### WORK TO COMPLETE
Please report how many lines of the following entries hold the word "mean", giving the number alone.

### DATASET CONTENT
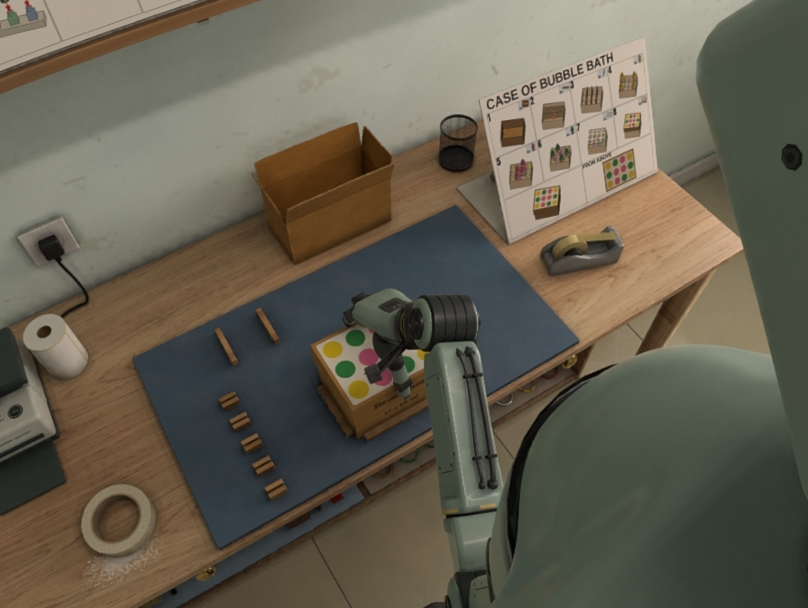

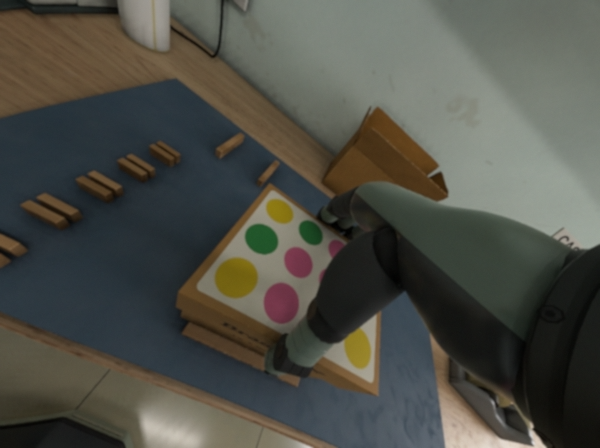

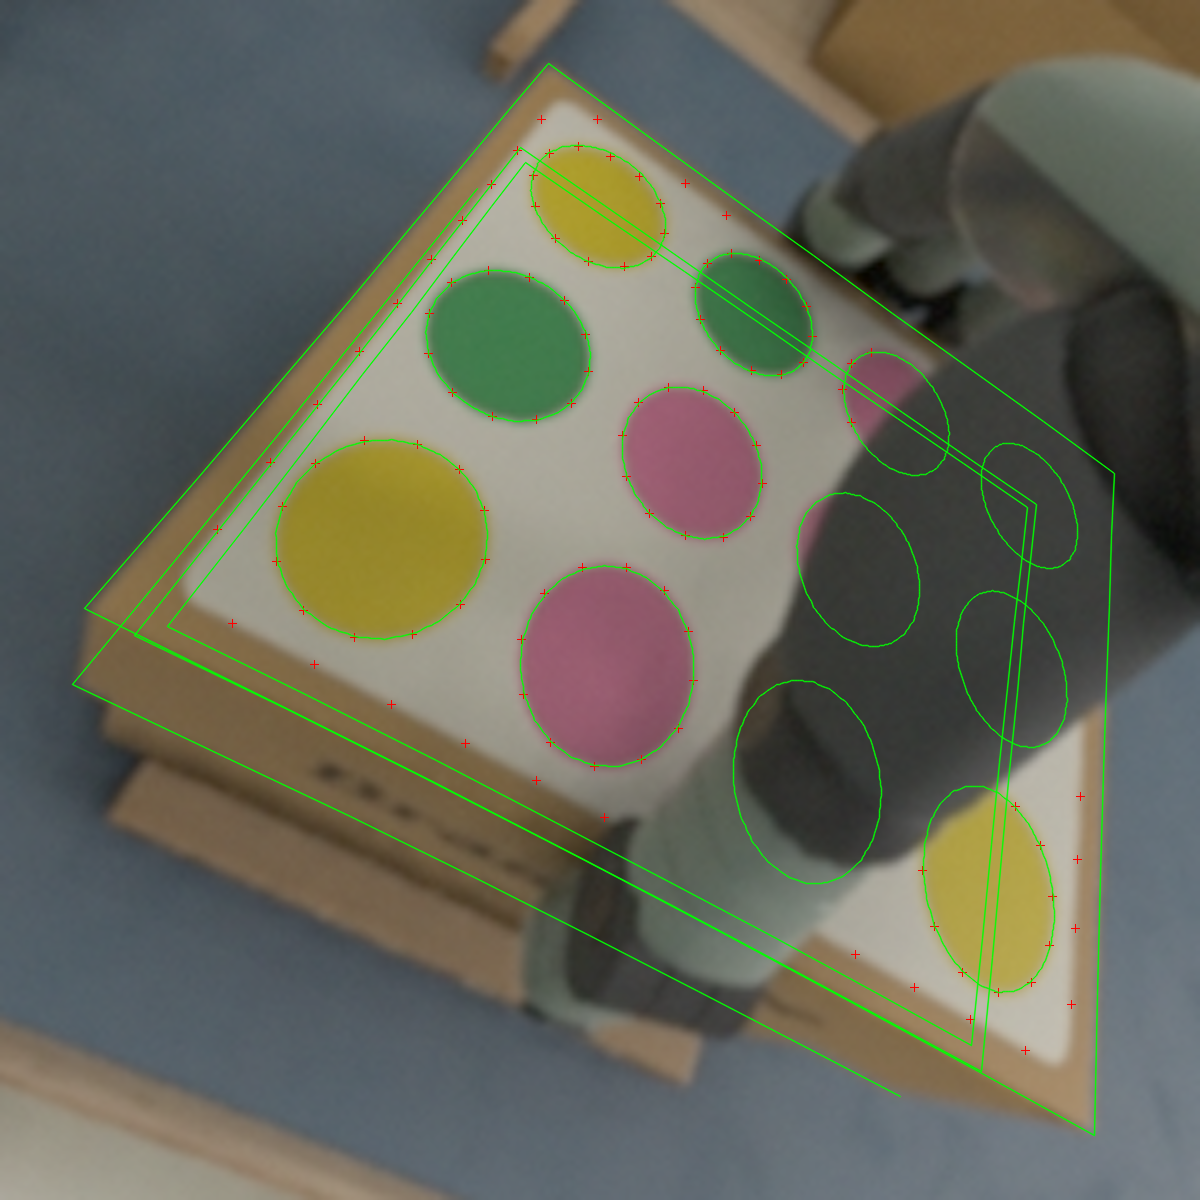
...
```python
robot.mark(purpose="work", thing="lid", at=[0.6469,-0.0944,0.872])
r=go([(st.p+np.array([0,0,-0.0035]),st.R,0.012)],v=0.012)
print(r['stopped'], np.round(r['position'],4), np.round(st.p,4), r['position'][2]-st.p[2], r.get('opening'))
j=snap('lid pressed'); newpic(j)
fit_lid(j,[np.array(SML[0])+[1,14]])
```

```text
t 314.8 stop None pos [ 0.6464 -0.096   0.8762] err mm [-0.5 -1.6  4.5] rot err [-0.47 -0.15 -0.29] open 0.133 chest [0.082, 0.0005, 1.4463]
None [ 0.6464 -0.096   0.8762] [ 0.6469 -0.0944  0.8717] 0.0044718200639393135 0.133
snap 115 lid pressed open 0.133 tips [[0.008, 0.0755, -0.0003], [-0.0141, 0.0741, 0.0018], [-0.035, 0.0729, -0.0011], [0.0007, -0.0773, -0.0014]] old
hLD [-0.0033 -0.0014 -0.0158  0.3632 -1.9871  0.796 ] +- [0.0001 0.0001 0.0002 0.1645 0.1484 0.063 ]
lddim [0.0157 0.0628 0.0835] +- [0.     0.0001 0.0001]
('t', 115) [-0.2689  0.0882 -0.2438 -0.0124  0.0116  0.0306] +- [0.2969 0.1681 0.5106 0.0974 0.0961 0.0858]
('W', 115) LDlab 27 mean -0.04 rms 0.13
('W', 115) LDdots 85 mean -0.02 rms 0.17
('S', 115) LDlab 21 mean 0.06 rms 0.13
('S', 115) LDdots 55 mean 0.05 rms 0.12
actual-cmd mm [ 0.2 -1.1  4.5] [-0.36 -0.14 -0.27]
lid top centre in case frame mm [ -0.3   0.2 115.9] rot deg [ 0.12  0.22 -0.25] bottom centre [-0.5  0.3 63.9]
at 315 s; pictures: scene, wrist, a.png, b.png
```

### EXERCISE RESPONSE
4